Monika Bułaj
photo from private archive
Monika Bułaj (born 1966) is a photojournalist, travel writer, documentary film-maker and TED Fellow based in Italy. She studied Polish studies at the University of Warsaw, as well as anthropology, philosophy and theology. Bułaj has explored the outside edges of faith, nomadic tribes and the outcasts of outskirts, deserts, frontiers and ghettos in Central Asia, Africa and Eastern Europe. Bułaj works as a freelance photographer and writer for GEO, National Geographic, La Repubblica, Corriere della Sera, Courrier International, Gazeta Wyborcza and Revue XXI. Her books include: Libya Felix (Mondadori), Figli di Noè (Frassinelli), Rebecca e la pioggia (Frassinelli), Gerusalemme perduta (Frasinelli; with Paolo Rumiz), God’s People: A Travel into Another Europe (Postcart), NUR: The Hidden Light of Afghanistan (Electa).
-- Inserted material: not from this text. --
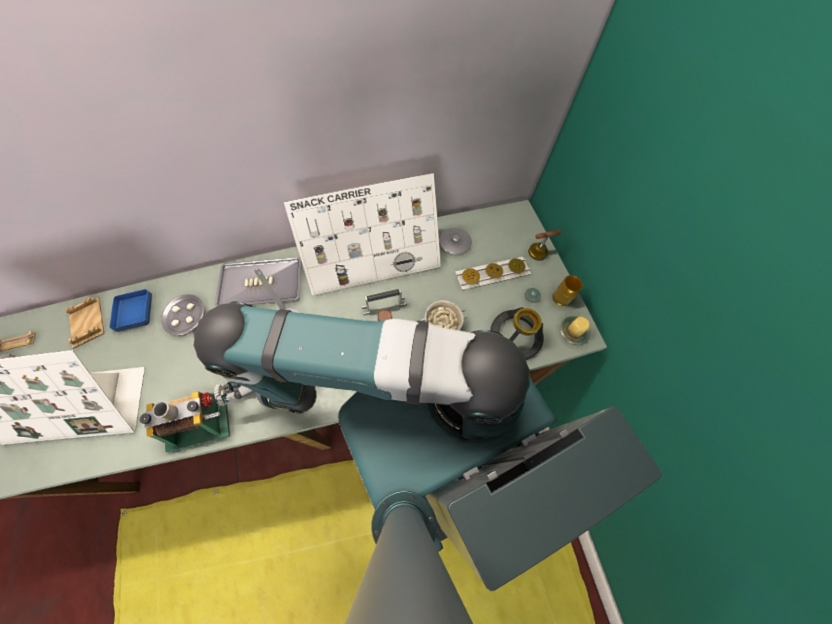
Monika Bułaj has displayed her works in more than 60 exhibitions from New York to Saint Petersburg. She has been won a host of awards and fellowships for her photography and literature work, including a grant in visual arts from the European Association for Jewish Culture, the Bruce Chatwin Absolute Eyes Award for photography, a grant from the Aftermath Project, a TED Fellowship, the Premio Tomizza, the National Nonviolenza Award and others. Bułaj has made the documentary film Noah’s Sons in Azerbaijan, and has written documentaries, including Maurizio Orlandi’s Romani Rat (2002) about the Romani Holocaust, in collaboration with the Shoah Visual History Foundation. She is currently working on a new project, Africas: Mirrors of the Invisible, in Haiti, Cuba, Brazil, Sudan, South Sudan, Egypt, Ethiopia, Libya, Morocco, Mali, Benin and Burkina Faso. She is continuing to explore monotheism in Israel and Palestine, Iran, Iraq, Chechnya and Pakistan. The Leica Collection includes a number of her photographs.